Oxidative stress contributes to the progression of non-steroidal anti-inflammatory drug (NSAID)-induced gastrointestinal (GI) cell apoptosis. In our previous study, we reported that nuclear factor erythroid 2-related factor 2 (Nrf2) plays a protective role against ketoprofen-induced GI mucosal oxidative injury. Recent reports suggest that Nrf2 could exhibit antioxidative and antiapoptosis responses through up-regulation of DJ-1 (PARK7). In the current study, we proposed that induction of DJ-1 expression by protocatechuic acid (PCA) might provide a potential therapeutic approach for treating oxidative stress-associated GI ulcer diseases.
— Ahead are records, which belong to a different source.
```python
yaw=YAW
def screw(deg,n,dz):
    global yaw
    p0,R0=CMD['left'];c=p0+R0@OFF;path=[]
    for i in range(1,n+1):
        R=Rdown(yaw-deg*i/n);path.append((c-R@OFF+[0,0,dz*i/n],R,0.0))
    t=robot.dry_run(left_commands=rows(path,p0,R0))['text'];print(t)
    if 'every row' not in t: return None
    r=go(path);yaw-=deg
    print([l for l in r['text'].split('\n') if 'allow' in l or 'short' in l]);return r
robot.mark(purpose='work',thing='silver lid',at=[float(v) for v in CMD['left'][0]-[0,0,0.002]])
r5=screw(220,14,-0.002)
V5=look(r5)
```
The results indicated that PCA increased mRNA expression of glutathione peroxidase and heme oxygenase-1 through up-regulation of DJ-1 followed by Nrf2 translocation. Furthermore, PCA protected Int-407 cells against ketoprofen-induced oxidative stress by regulating the DJ-1, PI3K, and mTOR pathways. Pretreatment with PCA inhibited mitochondrial ROS generation, up-regulated the mitochondrial membrane potential, and down-regulated pro-apoptotic Bax as well as downstream caspase-8, caspase-9, and caspase-3 activity, and reversed impaired DJ-1 and anti-apoptotic Bcl-2 protein expression in Int-407 cells induced by ketoprofen. Similar to the in vitro results, SD rats treated with PCA before administration of ketoprofen exhibited decreased caspase-3 protein expression as well as oxidative damage, and impairment of the antioxidant system and DJ-1 protein expression in the GI mucosa were reversed. The administration of lansoprazole, a type of proton pump inhibitor (PPI), strongly inhibited ketoprofen-induced GI mucosal injuries via up-regulation of DJ-1, indicating that DJ-1 is essential for the dietary antioxidant- and PPI drug-mediated mechanism of ulcer therapy. These results suggest that DJ-1 could be a novel target for protection against ketoprofen-induced GI ulcers due to its antioxidant and anti-apoptosis characteristics.